What is the difference between a scoping review and a systematic review?

Explanation:
The key idea here is how these reviews approach evidence for a defined topic. Scoping reviews are built to map out what evidence exists on a topic, showing the range of study designs, populations, interventions, and outcomes, and to identify gaps in knowledge. When there’s a clearly defined focus, a scoping review will gather the relevant studies and summarize what is known about that focus, effectively synthesizing the available evidence to give a coherent picture and to guide future work. This makes it the best fit for describing how scoping work handles evidence around a focused question. In contrast, systematic reviews aim to answer a tightly defined question with explicit, prespecified criteria, and they emphasize thorough appraisal of study quality and often quantitative synthesis. The other options either imply that systematic reviews map breadth (which is more typical of scoping work) or suggest scoping reviews address breadth in a way that doesn’t emphasize answering a focused question with synthesized evidence.

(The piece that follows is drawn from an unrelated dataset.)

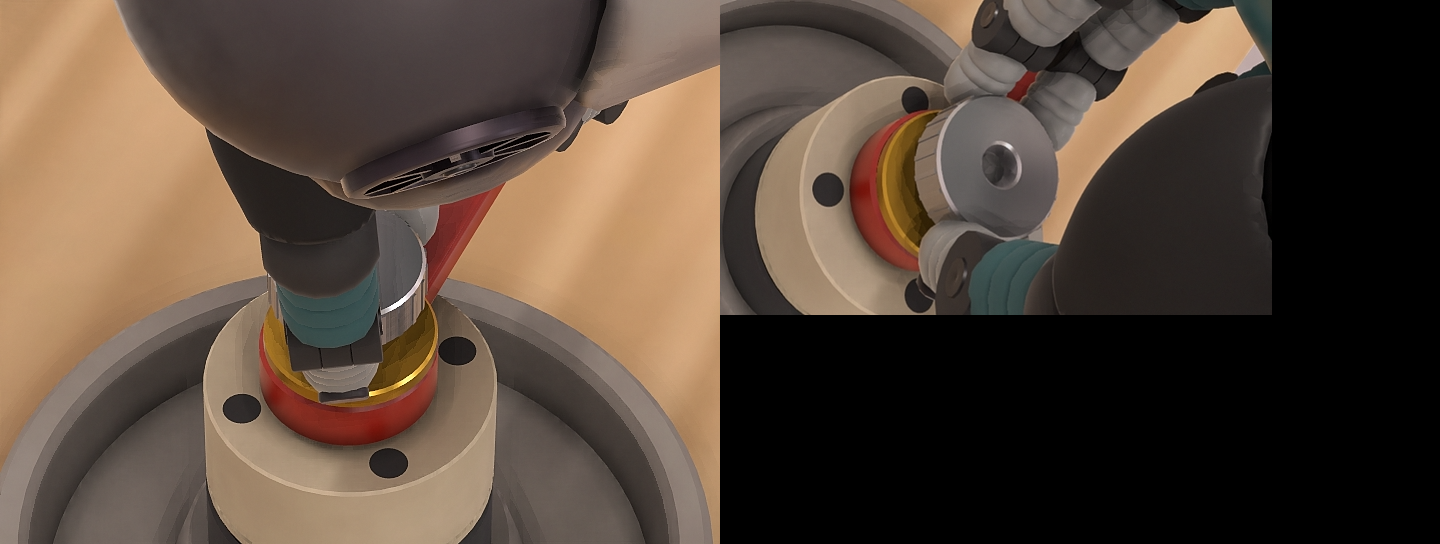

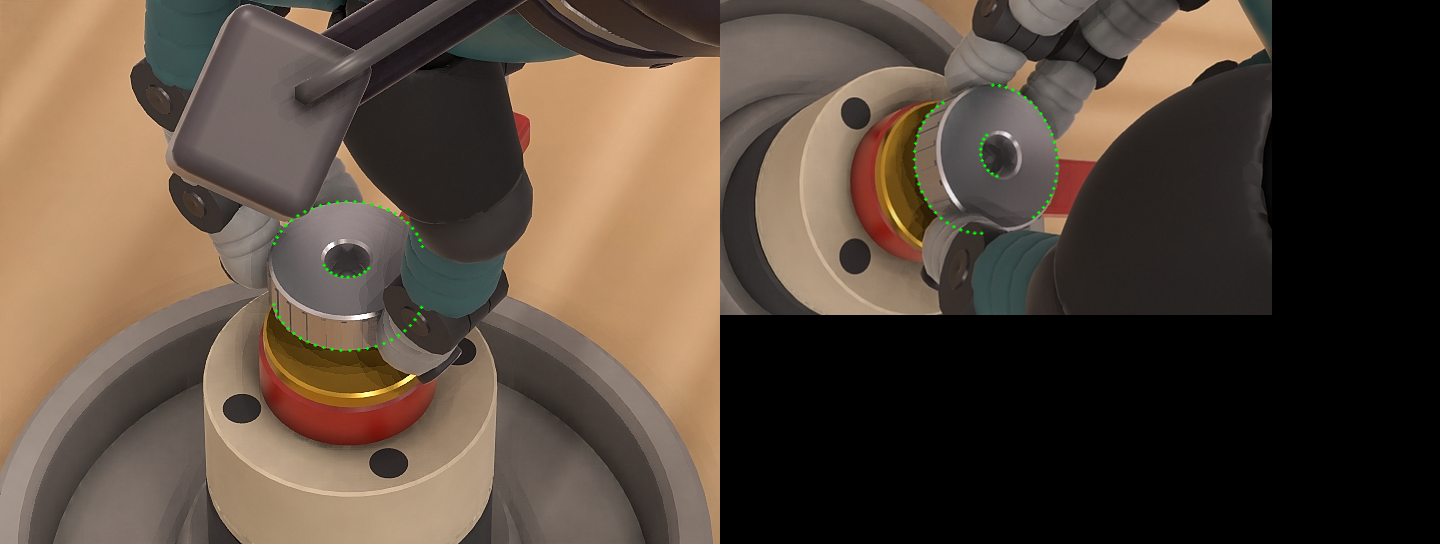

The key idea here is how these reviews approach evidence for a defined topic. Scoping reviews are built to map out what evidence exists on a topic, showing the range of study designs, populations, interventions, and outcomes, and to identify gaps in knowledge. When there’s a clearly defined focus, a scoping review will gather the relevant studies and summarize what is known about that focus, effectively synthesizing the available evidence to give a coherent picture and to guide future work. This makes it the best fit for describing how scoping work handles evidence around a focused question.

In contrast, systematic reviews aim to answer a tightly defined question with explicit, prespecified criteria, and they emphasize thorough appraisal of study quality and often quantitative synthesis. The other options either imply that systematic reviews map breadth (which is more typical of scoping work) or suggest scoping reviews address breadth in a way that doesn’t emphasize answering a focused question with synthesized evidence.